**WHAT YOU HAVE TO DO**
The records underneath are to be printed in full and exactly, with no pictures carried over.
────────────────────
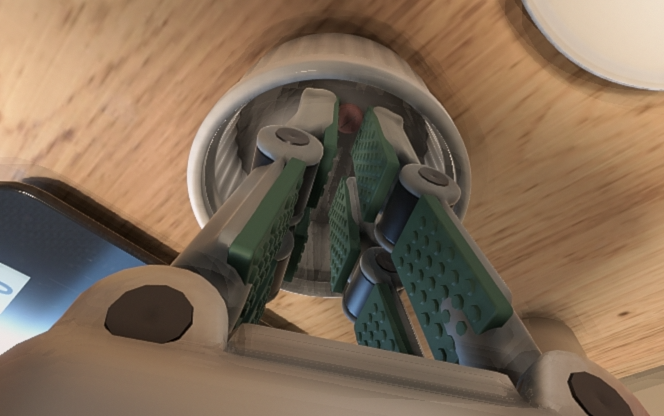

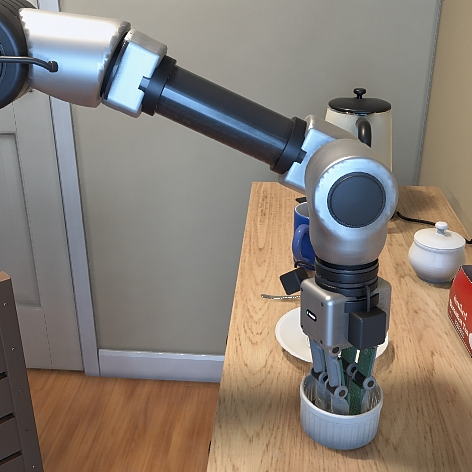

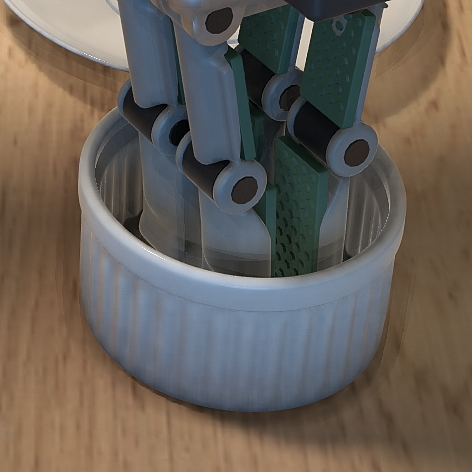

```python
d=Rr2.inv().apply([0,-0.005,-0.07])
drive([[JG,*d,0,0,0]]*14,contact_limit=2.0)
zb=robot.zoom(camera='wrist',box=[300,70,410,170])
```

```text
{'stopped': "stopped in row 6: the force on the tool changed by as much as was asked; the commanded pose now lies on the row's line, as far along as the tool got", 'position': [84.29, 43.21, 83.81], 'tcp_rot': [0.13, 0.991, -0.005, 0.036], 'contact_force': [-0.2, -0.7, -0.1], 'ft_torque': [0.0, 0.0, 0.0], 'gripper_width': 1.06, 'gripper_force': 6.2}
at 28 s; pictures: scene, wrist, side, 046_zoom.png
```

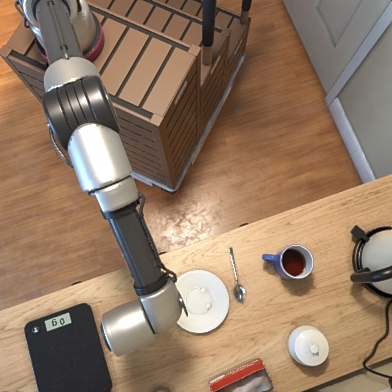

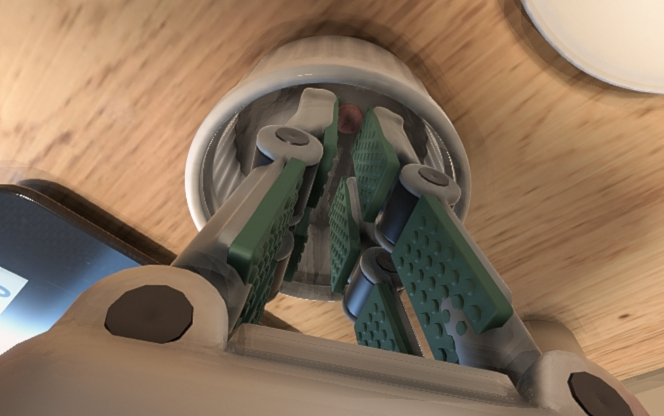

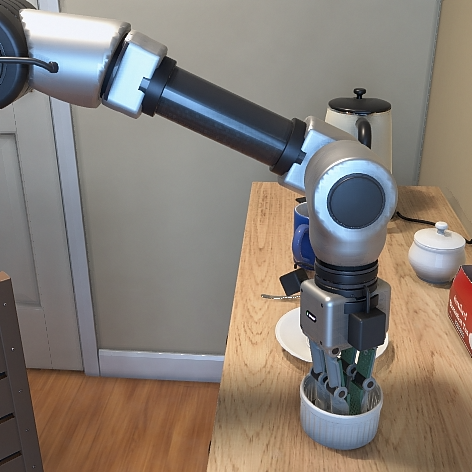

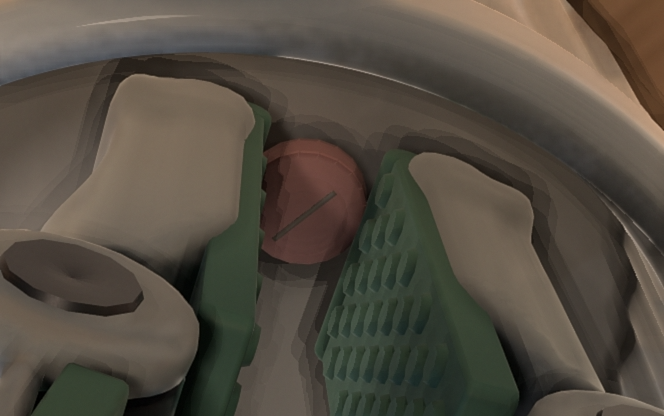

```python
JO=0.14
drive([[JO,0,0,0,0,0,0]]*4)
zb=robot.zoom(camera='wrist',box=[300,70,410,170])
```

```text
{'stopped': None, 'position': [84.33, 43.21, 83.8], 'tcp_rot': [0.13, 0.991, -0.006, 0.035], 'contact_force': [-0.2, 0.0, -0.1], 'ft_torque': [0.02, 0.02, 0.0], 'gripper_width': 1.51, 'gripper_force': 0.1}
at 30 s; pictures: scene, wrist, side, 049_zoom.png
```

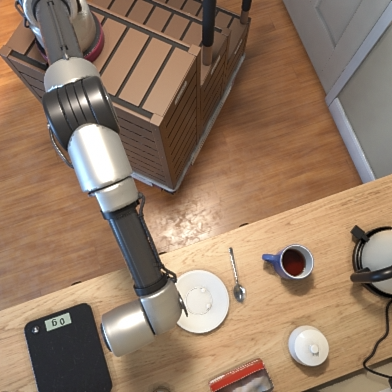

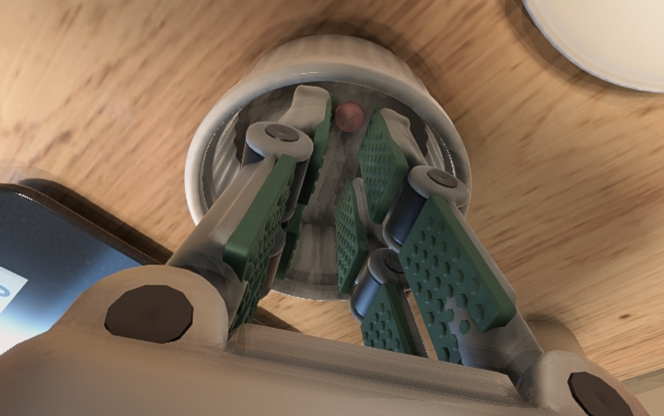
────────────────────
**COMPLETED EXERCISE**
```python
d=Rr2.inv().apply([0,-0.005,-0.07])
drive([[JG,*d,0,0,0]]*14,contact_limit=2.0)
zb=robot.zoom(camera='wrist',box=[300,70,410,170])
```

```text
{'stopped': "stopped in row 6: the force on the tool changed by as much as was asked; the commanded pose now lies on the row's line, as far along as the tool got", 'position': [84.29, 43.21, 83.81], 'tcp_rot': [0.13, 0.991, -0.005, 0.036], 'contact_force': [-0.2, -0.7, -0.1], 'ft_torque': [0.0, 0.0, 0.0], 'gripper_width': 1.06, 'gripper_force': 6.2}
at 28 s; pictures: scene, wrist, side, 046_zoom.png
```





```python
JO=0.14
drive([[JO,0,0,0,0,0,0]]*4)
zb=robot.zoom(camera='wrist',box=[300,70,410,170])
```

```text
{'stopped': None, 'position': [84.33, 43.21, 83.8], 'tcp_rot': [0.13, 0.991, -0.006, 0.035], 'contact_force': [-0.2, 0.0, -0.1], 'ft_torque': [0.02, 0.02, 0.0], 'gripper_width': 1.51, 'gripper_force': 0.1}
at 30 s; pictures: scene, wrist, side, 049_zoom.png
```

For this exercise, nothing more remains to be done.